Ghislain Loiselle

Ghislain Loiselle a été journaliste-photographe de début 1980 à fin 2008 dans trois journaux de Québecor à Rouyn-Noranda, un vendu, un gratuit et un électronique. Il a aussi écrit de nombreux textes pour d’autres publications. Demeure indépendant comme journaliste, rédacteur et photographe. Rédige aussi sur son web log (Le Blogue de GL) et sur Facebook. Affectionne le commentaire, mais aussi le rapport objectif sur un peu tout, étant avant tout un généraliste.

BLOGUE | Printemps : la partie est gagnée!

Le blanc qui reste va disparaître à la faveur d'un grand coup de chaleur. Photo Arnold Zageris

Quand la chaleur ne vient pas directement du ciel à cause de l’ennuagement, à certaines latitudes, elle finit par venir d’ailleurs, c’est-à-dire de l’air. Car l’atmosphère est forcément toujours chauffée quelque part et dans le deuxième tiers du printemps, la partie est forcément gagnée!

Par Ghislain Loiselle, blogueur

Il n’y aura plus que de la poussière blanche, dorénavant, en ce printemps 2018, sur le Témiscamingue et l’Abitibi. C’est la logique des choses. Le vrai printemps est maintenant arrivé, force est de constater, avec deux semaines de retard.

Des avancées hivernales au printemps

Certaines années, il y a ce que j’appelle des avancées d’hiver, au début du printemps, à certaines latitudes proches du Nord qui ne sont pas le Nord. La même chose se produit dans un cycle à plus grande fréquence, celui des glaciations. Il y a eu des avancées glaciaires, dans la région, lorsque le grand glacier nord-américain a commencé à fondre, depuis New York, Chicago, le Winsconsin, il y a 20 000 ans. L’inlandsis laurentidien a reculé vers le Nord, durant la période interglaciaire de l’Holocène (Actuelle), mais pas d’un coup.

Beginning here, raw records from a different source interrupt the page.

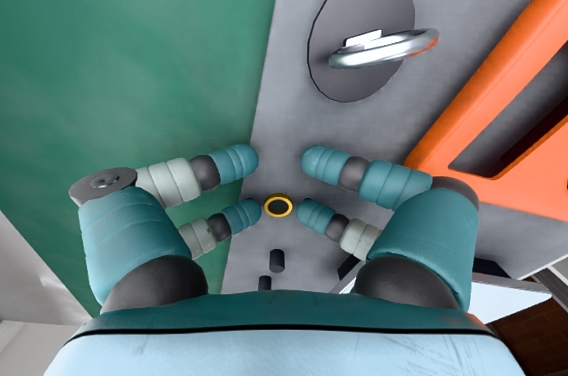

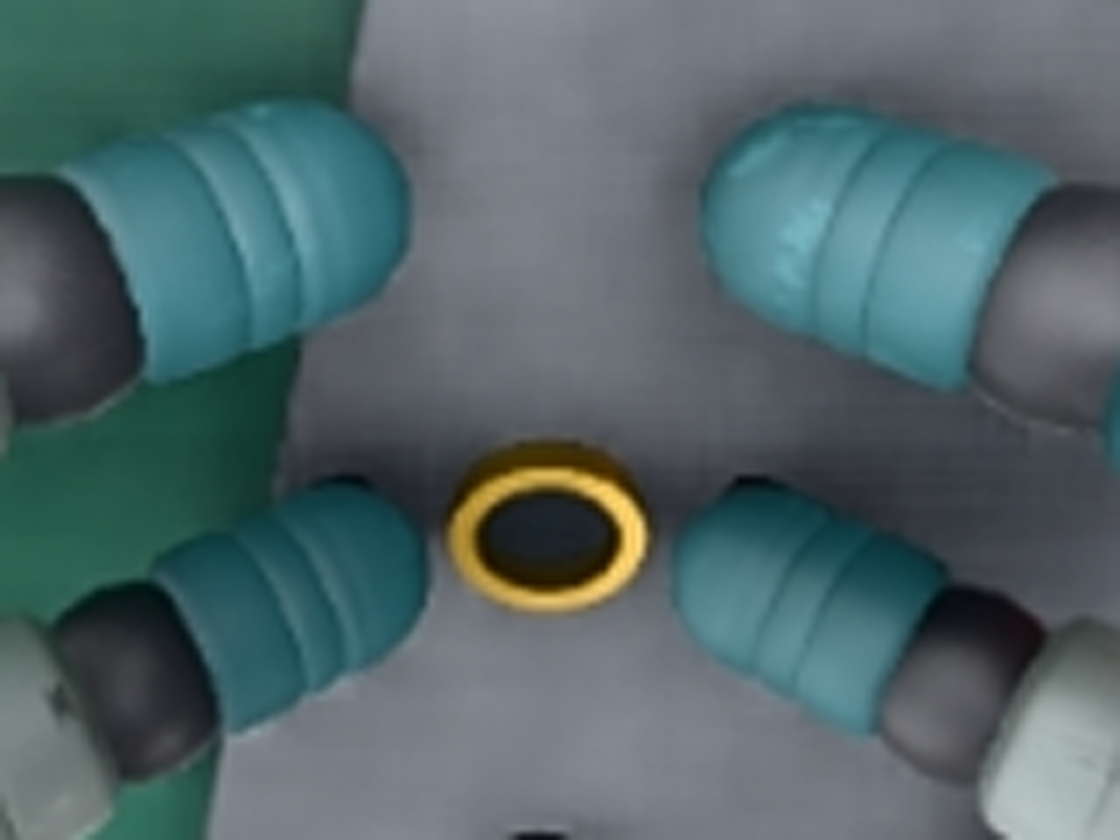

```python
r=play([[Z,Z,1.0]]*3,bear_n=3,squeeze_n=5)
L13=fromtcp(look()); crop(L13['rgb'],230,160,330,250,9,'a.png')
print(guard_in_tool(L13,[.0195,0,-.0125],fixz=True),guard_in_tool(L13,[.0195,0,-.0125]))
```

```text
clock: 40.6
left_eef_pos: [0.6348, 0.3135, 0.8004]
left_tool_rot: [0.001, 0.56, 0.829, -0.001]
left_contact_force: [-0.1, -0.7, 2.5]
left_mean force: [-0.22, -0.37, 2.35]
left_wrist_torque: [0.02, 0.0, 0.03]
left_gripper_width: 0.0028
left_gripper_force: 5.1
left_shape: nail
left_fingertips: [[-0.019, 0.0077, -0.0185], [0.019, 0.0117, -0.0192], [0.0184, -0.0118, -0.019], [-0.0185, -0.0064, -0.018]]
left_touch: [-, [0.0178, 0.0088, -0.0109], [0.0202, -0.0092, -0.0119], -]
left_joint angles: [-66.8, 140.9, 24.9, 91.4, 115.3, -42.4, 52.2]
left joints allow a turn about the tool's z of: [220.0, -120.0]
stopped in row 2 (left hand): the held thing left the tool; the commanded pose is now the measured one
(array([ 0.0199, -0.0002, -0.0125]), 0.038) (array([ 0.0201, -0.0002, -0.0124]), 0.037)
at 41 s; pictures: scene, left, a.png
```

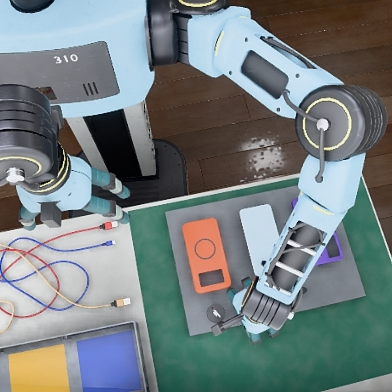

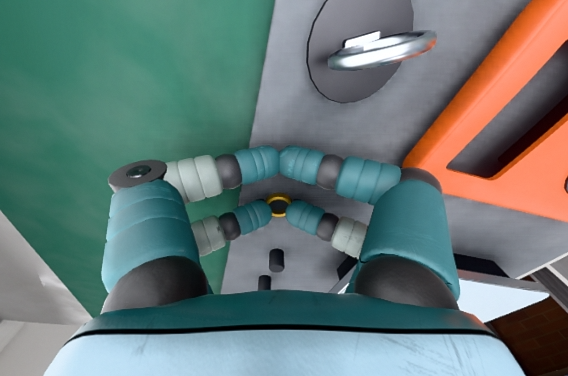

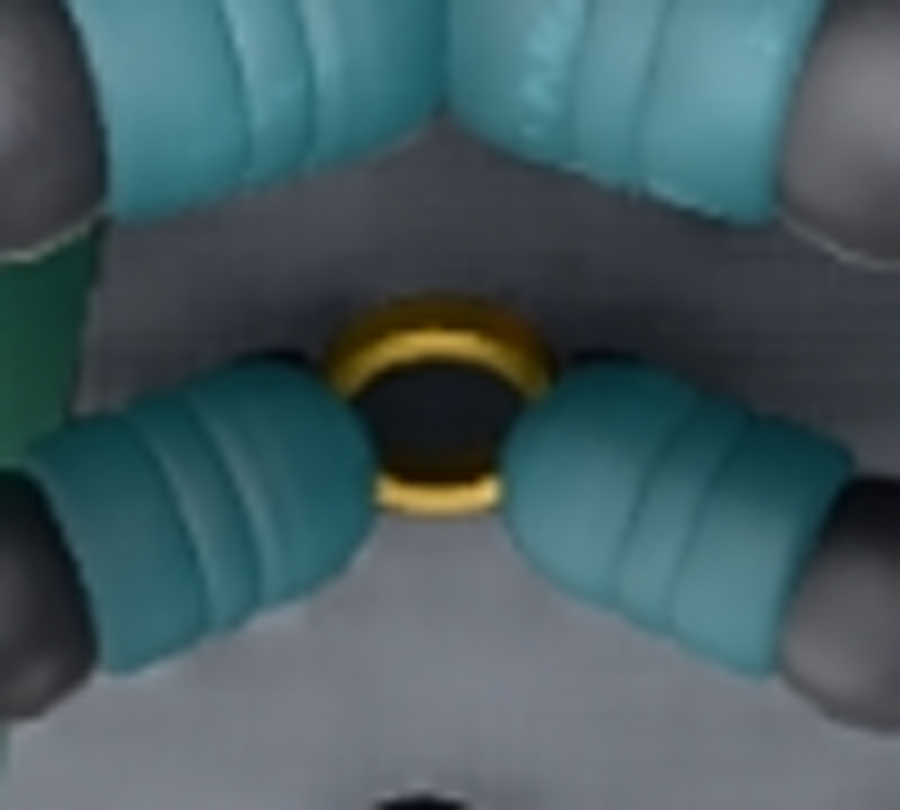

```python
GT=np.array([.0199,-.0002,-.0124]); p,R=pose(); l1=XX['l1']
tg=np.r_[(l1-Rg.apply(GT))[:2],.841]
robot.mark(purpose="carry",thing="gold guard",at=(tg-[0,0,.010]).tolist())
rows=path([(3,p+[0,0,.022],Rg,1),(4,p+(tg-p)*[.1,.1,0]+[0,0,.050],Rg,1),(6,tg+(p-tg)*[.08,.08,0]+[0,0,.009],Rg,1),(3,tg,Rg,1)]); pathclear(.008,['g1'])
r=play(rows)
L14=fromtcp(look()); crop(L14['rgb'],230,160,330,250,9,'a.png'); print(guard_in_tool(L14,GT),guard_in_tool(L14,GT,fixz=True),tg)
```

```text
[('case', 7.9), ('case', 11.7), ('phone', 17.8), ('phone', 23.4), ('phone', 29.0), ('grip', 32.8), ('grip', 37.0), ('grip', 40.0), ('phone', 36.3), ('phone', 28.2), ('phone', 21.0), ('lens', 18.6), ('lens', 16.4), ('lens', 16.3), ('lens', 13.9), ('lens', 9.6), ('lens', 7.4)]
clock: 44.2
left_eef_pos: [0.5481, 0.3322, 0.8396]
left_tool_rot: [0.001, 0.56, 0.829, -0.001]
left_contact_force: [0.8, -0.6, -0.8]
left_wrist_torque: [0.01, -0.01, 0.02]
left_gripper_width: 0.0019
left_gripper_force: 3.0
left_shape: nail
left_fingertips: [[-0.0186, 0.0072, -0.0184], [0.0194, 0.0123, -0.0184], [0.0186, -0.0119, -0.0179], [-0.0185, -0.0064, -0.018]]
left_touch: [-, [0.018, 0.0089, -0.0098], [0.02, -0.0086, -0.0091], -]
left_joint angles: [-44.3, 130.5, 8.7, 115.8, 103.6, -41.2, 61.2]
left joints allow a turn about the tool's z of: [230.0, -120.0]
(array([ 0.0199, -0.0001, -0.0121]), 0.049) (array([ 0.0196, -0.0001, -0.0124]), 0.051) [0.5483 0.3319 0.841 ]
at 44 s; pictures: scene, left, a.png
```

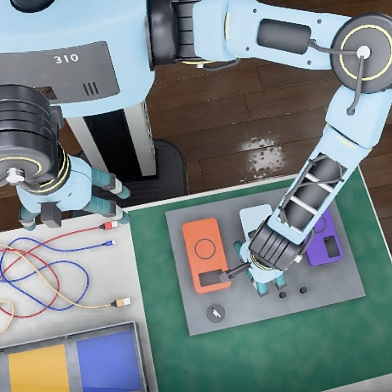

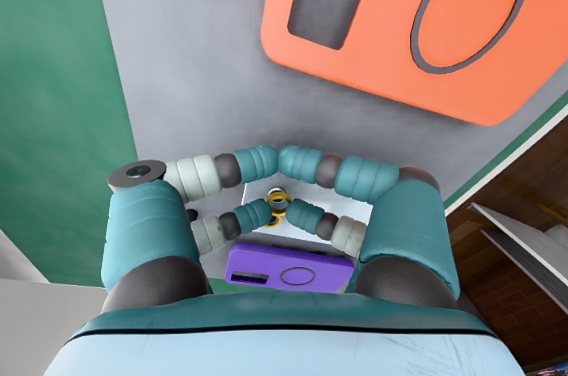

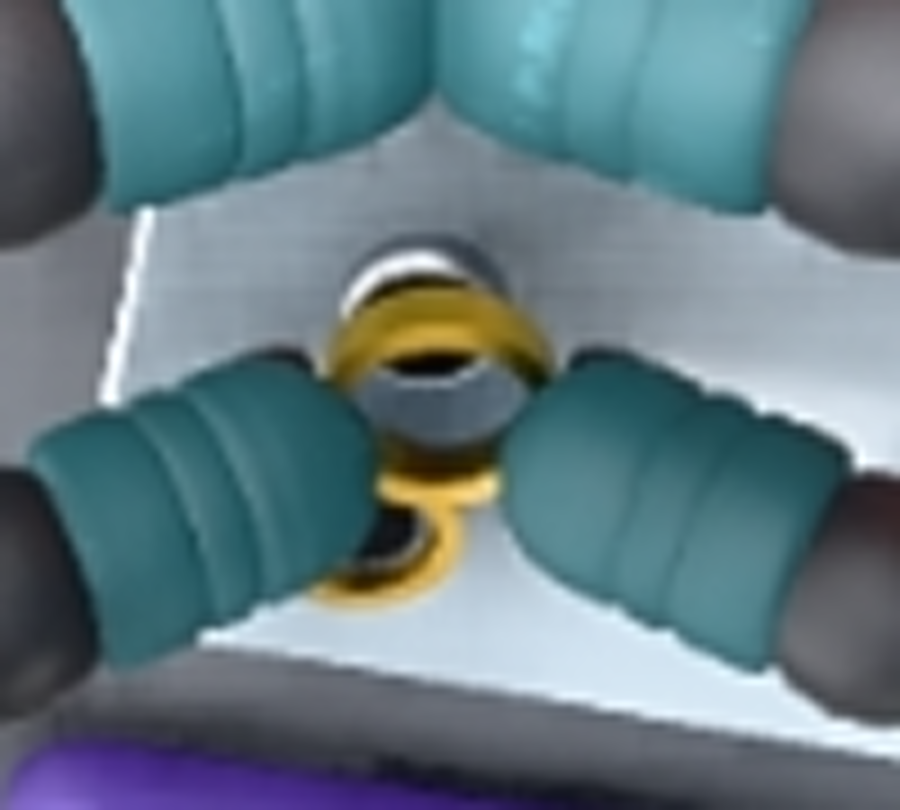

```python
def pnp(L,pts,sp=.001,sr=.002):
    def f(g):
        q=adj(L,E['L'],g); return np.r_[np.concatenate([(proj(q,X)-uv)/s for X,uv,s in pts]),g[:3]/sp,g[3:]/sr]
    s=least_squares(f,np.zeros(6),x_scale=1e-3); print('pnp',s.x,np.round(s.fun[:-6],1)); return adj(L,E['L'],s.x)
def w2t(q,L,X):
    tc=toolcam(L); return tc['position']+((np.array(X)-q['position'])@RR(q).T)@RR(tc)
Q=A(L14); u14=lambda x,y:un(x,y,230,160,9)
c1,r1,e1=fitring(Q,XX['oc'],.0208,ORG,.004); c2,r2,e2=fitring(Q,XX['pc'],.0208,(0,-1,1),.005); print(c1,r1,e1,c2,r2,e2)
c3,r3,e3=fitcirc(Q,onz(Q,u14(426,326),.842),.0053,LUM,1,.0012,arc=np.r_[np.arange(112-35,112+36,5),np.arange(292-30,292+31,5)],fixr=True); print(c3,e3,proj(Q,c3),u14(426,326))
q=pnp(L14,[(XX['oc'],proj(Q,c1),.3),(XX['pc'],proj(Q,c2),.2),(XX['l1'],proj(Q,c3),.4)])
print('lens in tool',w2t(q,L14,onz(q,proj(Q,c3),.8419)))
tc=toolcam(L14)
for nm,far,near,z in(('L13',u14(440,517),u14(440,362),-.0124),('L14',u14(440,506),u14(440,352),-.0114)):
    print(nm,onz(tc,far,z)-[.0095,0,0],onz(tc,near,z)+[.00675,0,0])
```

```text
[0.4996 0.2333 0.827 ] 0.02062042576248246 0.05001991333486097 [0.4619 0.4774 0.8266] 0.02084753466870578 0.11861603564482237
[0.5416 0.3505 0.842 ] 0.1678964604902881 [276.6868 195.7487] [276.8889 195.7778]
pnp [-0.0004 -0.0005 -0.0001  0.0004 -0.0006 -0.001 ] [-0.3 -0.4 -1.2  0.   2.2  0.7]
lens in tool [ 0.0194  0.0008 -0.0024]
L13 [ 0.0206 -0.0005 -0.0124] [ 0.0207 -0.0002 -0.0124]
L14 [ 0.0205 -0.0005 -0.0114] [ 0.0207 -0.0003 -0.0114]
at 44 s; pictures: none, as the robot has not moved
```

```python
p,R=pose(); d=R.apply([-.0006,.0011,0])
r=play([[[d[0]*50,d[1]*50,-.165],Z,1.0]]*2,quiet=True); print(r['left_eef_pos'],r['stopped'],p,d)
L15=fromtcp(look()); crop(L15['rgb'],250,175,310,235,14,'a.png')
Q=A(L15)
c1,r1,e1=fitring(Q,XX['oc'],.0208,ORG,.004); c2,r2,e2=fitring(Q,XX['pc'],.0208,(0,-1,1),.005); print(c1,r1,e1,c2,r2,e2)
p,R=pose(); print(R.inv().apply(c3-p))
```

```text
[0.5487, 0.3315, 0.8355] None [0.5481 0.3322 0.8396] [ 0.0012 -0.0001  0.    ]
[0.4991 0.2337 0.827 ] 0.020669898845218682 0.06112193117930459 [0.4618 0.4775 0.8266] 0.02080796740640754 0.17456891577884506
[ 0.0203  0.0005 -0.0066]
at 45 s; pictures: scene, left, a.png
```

Ç’a été au fil des millénaires. Et la calotte glaciaire a reconquis du territoire, pendant de  »brèves » périodes, après pourtant avoir reculé. Il en est de même pour l’hiver. Le gros coup de chaleur a été donné en 4000 avant Jésus-Christ. Il n’a jamais plu fait aussi chaud par la suite. Le dernier lambeau de glace du monstre glacée a disparu quelque part dans la région de la rivière Caniapiscau, au Québec, en -3000 environ, après que l’inlandsis eut commencé à se bâtir et à envahir l’Amérique du Nord depuis le Groënland, en 110 000 av. J.-C.

Ce qui vaut pour le grand vaut pour le petit

Tout ça pour dire qu’il se passe exactement la même chose à plus petits cycles. Le coup de chaleur est plus qu’à nos portes. On aura un mois de mai digne du printemps! Il est statistiquement impossible qu’il ne fasse pas beau maintenant, malgré les nuages qu’il y aura forcément, car cela fait partie de l’ordre des choses pour chaque mois de l’année.

L’atmosphère se réchauffe de plus en plus, à la faveur des rayons du Soleil de plus en plus directs ici et ailleurs. Suivant le rythme des saisons. Et on est le printemps après tout. L’air circule. Des systèmes sont en mouvement. Les vents du Sud prennent de plus en plus leur place. Mais, surtout, l’instantanéité du réchauffement de l’air dès que le soleil n’est pas bloqué par un écran nuageux, ce qui pèse fortement dans la balance.

Les endroits découverts de couvert végétal sont les premiers à être dégagés de la neige et de la glace.

Réalité multimillénaire

Il est vrai que nous aurons toujours des étés plus frais, dans l’hémisphère Nord, à cause de la réalité du 7 % d’éloignement de la Terre par rapport au Soleil (l’aphélie survient en été), ce qui favorise la condensation atmosphérique même si ce n’est pas l’automne et l’hiver. Mais, à ce que je sache, on a toujours eu des étés. Et, à chaque été, il y a de nombreuses belles journées, plusieurs belles semaines. Et on peut ajouter moult beaux jours de printemps et d’automne.

Soyons réalistes. L’été s’en vient. Il ne peut arriver d’un coup. Il reste moins de deux mois de printemps! Et ils seront merveilleux! On gage?